The Linn Group


Tuesday Morning Corn Comment

James Riley - 03/18/08 7:28am


The corn market closed limit down in almost all months on Monday as we continue to see mass liquidation in all commodities, especially the grain markets. Traders said we are seeing general sell off in commodities as well as speculative selling in the grain markets. Speculators and funds looked to reduce risk in these uncertain markets by reducing risk and cutting positions to more manageable levels. After the Bear Stearns deal, traders seemed to worry about firms with rumors circulating that one of the biggest commodity clearing firms was in trouble as its stock dropped almost 65% yesterday. Some big players in the financial industry are having to liquidate commodity positions to help pay for their exposure to the credit markets. Traders also pointed to outside markets as helping to push corn lower, especially crude oil selling off over $6.00 at one point and closing $4.50 lower. Really traders are pointing to money management instead of fundamentals as the reason for the sell off. Volume and fund selling was limited because of the limit down move with fund selling only 7,000 contracts. Options were where all the volume was taking place and corn closed down synthetically another 10 cents.

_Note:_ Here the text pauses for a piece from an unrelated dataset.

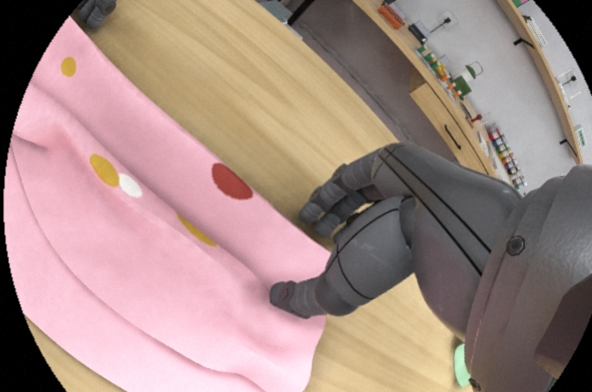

The corn market sold off overnight as expected as synthetically the corn market was another 10 cents lower after Monday’s limit down close. The May and July contracts closed about 4 cents lower and the December contract closed 5 ½ lower. The fundamentals haven’t changed in the commodity markets, but right now, we are in a money management situation where funds are having to raise cash and save equity by liquidating commodity positions. Remember, commodity positions can be liquidated and you can have access to those funds for the next day. The corn market is being supported compared to the soy complex because of the strong demand and the weaker US$. Exports remains strong and weekly import inspections were stronger than expected yesterday. The corn market is caught in the down draft of the commodity selling and there isn’t any bullish fundamental news that can stop this drop. Until the fund and speculation liquidation is over, the corn market will continue to follow the other markets lower. The USDA report released on March 31st is expected to show a big drop in corn acres planted this spring here in the US and we are continuing to hear stories to support this drop in acres and increase in bean acres. Maybe too much of a switch and we take care of the soybean shortage in 1 year, just like we did with corn last year. Corn should open in-line with the overnight closes and then look for support. There should be some underlying support in corn today.

Globex Overnight

Contract Last Net Change High Low

ZCK8 535^0 -4^2 539^0 528^0 ZCN8 547^2 -4^0 551^2 540^4 ZCU8 549^6 -3^4 550^4 542^2 ZCZ8 549^4 -5^4 553^6 541^4 ZCH9 552^0 -11^0 561^0 552^0

Early Opening Calls: 3-5 cents down

Top News

-- Monday's Weekly Corn Inspections: 48.821 mln bu; expected 42.5 mln bu -- 40% of Texas corn crop planted up from 39% in same week year ago. 3% has emerged down from the 7% seen same week year ago. Corn planting continued in South Central, while planting was delayed due to wet fields in the Blacklands and North East Texas. -- Oklahoma Corn seedbed preparation was at 45%, 13 points ahead of normal, and a small portion of the State’s acreage had been planted by week’s end. -- Georgia Corn plantings were 7% in latest week up from 2% pace last week, but behind the 20% pace year ago; 1% of the corn crop had emerged, but was behind the 5% pace last year. Corn was 1% vp-poor; 42% fair; 57% good-excellent. -- CME Group announced it will offer electronically traded options on futures contracts in Corn, Soybeans, Soymeal, Soyoil, Wheat, Oats, & Rough Rice side by side during day-time open outcry trading hours beginning April 14, 2008. -- Dalian Sept Corn futures were 50 Yuan lower at 1,761 on 1.57 mln contracts trading overnight. Other months were lower also. -- Globex Corn Vol: 103,905; Pit Vol.: 15,802; Open Interest change: -4,235 -- Weather: 6-10 Day Forecast: Normal to Below Temps. Normal to Below Precip. The Corn Belt will see rain, snow and thunderstorms today ending in the east Wednesday. Thursday looks dry. Friday will see light showers return. -- Outside markets: Energy Complex +2.61 $108.29; Gold & Silver: +9.3 at $1012.3 & +0.209 at $20.495; US $ is better vs. Yen & is lower vs. Euro

Cash Markets

-- CIF Corn steady up 3. Mar. +37 to +40, Apr. +35 to +41, May +40 to +44, June +35 to +40, July +40 to +42, Oct. +39 to +46, Nov. +40 to +46.

TREND:

The sell off today was wide and deep. All commodities but gold were involved. Energy market was very severe with Nat Gas moving over 10 pct in one day. Cotton, Sugar, Grains and Meats---nothing was ignored. Markets are very oversold in general tonight but suspect the selling continues. This is not your general technical selling but takes on a panic get me out type of trade.

Corn has less of a technical reason to sell off further. The bean complex below is more compelling. Look for corn to be supported on small weakness tomorrow.